Six Sigma is a Ponzi scheme. I have never experienced this being implemented correctly. It always seems to end up with some muppet whose sole purpose in life is to convince the management that he should remain on a ridiculous salary or even employed.
One bloke I had to work with, who was a 6 Sigma ninja warrior, said that he had improved the efficiency of production of a particular product by reducing the amount of distance it had to travel around the building. He said he had reduced it to something like 24 metres. The product had to go from one side of the building to the other (goods in to goods out), absolute minimum distance. The building was over 100 metres long. Before his intervention it left the building at the same end that it arrived at.
All the while, the rest of the manufacturing process was not made any more efficient.

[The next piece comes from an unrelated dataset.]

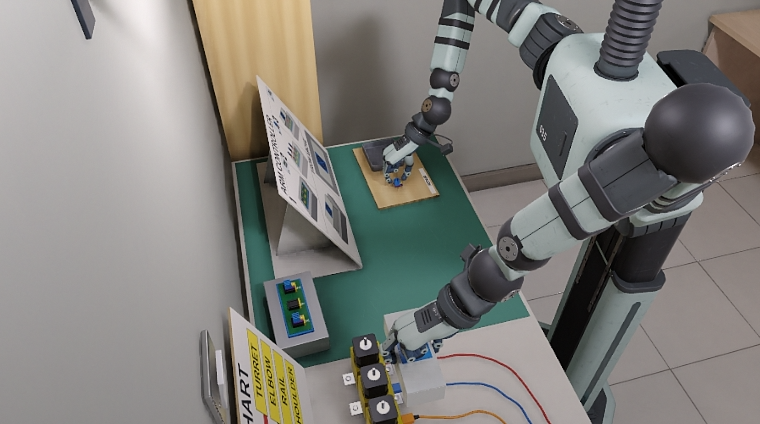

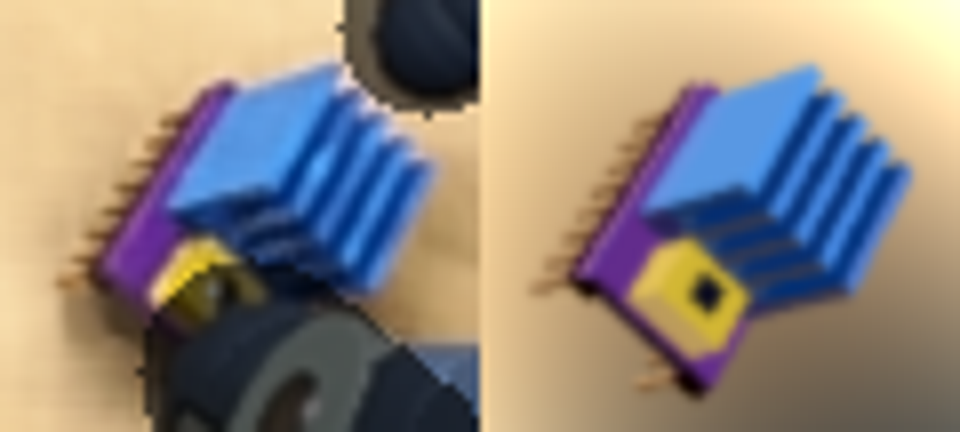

Another Six Sigma nutcase at another company said it would be more efficient if we cease production for six months while we dig up the floor and fit a complicated conveyor belt type thing on rails to move around some military trucks on an assembly line, where the trucks arrive driveable and leave driveable. They are at no point in their assembly, not driveable. You can just drive them around the building. But nope, this is more efficient.
Anyway... OP, be mindful that people don't like to be proven wrong. I have tried to go to CEOs and others with hard evidence, scientific facts etc. pertaining to why something won't work or isn't more efficient... They mostly don't want to know. I've even been told by a CEO that I don't know what I'm talking about when it comes to a mains transformer because my job is to design electronics not to manage the site facilities.